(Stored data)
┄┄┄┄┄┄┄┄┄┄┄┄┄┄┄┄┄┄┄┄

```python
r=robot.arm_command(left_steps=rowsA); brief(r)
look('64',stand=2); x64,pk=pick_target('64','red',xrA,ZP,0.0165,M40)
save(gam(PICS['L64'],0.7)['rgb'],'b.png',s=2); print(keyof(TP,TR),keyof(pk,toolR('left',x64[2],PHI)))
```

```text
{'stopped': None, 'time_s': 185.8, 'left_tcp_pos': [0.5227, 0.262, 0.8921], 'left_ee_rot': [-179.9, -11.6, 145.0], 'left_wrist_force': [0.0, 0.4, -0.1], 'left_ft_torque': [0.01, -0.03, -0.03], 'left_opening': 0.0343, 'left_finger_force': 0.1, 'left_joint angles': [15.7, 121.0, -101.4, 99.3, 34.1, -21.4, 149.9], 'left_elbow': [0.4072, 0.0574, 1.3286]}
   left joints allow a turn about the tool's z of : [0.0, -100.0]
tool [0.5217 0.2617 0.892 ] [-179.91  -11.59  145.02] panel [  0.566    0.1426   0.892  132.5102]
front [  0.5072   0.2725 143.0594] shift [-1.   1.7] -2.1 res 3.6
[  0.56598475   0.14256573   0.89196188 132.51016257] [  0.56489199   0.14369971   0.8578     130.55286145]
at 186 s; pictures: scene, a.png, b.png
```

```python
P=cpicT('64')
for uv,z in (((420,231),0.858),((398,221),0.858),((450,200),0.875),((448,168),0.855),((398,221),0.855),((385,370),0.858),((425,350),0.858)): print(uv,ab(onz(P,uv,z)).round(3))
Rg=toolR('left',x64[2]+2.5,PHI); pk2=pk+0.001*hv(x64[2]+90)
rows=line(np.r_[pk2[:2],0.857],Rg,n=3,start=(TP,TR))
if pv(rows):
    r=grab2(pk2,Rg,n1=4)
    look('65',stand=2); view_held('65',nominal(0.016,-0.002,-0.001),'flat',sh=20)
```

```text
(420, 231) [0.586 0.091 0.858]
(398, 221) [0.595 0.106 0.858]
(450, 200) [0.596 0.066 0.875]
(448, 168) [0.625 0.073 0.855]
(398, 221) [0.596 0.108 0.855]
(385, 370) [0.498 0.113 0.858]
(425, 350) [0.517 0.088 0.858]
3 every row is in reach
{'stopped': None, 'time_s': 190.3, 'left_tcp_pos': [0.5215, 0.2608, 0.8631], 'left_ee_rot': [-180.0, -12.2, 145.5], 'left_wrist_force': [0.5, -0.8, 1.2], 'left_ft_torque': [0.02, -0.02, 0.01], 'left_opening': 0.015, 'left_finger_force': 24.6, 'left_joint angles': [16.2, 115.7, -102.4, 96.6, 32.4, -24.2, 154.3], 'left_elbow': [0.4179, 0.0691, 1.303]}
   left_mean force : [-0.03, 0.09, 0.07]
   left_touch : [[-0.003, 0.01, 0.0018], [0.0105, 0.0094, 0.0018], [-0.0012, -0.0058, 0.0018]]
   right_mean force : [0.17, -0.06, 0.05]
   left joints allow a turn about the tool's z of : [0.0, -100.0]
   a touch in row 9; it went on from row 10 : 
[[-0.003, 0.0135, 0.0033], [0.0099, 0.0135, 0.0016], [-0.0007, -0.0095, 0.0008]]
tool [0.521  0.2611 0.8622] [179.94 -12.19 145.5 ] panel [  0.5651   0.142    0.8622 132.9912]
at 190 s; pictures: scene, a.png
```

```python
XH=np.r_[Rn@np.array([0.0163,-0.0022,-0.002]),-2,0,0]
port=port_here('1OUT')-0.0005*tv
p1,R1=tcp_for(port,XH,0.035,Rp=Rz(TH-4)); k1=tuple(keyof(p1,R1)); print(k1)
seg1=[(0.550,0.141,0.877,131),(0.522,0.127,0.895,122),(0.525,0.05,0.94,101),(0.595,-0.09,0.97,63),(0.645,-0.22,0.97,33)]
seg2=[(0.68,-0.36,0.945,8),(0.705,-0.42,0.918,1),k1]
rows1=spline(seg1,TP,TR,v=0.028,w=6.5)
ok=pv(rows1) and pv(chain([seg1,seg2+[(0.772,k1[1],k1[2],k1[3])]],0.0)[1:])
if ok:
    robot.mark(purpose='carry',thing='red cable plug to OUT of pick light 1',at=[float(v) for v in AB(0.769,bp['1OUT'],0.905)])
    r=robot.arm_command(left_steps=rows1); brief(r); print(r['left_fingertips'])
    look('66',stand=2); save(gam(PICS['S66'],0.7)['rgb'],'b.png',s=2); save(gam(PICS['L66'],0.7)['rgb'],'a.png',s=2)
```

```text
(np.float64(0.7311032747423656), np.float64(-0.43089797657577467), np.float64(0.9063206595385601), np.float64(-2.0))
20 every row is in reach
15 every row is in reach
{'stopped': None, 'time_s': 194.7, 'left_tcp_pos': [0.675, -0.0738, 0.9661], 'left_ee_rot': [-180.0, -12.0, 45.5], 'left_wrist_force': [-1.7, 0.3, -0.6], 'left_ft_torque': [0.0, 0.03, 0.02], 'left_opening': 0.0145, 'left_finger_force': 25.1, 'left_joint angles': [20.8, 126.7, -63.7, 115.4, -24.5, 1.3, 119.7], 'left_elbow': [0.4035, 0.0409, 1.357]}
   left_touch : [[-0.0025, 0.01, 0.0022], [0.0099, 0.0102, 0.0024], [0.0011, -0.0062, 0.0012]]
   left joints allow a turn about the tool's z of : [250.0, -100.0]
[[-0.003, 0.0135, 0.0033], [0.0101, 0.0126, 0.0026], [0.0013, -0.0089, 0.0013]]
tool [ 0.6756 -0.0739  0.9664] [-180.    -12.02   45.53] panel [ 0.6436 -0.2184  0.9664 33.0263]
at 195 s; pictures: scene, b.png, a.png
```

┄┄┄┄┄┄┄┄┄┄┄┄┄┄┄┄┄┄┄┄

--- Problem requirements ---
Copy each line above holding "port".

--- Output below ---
port=port_here('1OUT')-0.0005*tv
p1,R1=tcp_for(port,XH,0.035,Rp=Rz(TH-4)); k1=tuple(keyof(p1,R1)); print(k1)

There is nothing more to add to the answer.